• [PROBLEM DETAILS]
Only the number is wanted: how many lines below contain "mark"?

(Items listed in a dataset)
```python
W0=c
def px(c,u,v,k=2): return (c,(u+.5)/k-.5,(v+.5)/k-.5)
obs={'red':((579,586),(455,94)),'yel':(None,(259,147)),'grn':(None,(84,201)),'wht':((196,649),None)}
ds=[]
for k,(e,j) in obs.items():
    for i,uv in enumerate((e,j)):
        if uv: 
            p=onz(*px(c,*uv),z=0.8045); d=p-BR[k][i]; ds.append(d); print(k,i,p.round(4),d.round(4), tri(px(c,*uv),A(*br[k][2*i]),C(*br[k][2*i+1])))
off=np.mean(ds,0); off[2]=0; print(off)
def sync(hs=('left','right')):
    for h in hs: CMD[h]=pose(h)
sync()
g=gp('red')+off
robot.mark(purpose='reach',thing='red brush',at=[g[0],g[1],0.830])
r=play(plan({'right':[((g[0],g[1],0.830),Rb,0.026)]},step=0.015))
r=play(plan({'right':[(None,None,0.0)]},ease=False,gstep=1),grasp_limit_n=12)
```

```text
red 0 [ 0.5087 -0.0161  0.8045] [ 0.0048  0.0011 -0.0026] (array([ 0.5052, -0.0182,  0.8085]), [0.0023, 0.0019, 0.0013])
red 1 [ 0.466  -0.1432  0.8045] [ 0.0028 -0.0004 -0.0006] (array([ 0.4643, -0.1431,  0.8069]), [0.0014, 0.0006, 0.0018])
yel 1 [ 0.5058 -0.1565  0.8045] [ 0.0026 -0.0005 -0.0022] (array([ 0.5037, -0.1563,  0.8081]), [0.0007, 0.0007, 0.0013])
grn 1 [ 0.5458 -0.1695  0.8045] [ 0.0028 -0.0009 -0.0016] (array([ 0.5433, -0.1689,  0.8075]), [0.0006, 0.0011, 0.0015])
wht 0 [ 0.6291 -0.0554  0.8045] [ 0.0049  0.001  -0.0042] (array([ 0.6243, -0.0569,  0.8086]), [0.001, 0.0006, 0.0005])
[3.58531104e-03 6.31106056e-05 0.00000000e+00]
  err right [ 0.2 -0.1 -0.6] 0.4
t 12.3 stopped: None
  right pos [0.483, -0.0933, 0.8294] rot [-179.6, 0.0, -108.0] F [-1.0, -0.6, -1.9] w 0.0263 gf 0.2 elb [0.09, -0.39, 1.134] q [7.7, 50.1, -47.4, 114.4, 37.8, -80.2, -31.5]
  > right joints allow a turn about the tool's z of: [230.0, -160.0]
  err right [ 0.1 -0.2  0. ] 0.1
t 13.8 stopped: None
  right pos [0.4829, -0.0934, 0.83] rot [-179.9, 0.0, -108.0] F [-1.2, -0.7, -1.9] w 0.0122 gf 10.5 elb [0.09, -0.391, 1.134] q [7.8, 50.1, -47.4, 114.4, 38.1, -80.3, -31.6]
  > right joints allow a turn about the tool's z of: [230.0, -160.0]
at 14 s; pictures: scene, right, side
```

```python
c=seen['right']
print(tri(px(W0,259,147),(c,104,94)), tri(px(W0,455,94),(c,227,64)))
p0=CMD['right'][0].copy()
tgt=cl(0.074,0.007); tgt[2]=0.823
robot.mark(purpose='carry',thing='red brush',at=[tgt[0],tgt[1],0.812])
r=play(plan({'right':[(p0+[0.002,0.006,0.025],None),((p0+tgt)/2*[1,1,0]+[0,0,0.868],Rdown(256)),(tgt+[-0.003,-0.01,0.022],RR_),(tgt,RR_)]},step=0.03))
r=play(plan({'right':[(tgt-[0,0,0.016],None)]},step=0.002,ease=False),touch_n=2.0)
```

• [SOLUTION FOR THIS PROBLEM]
2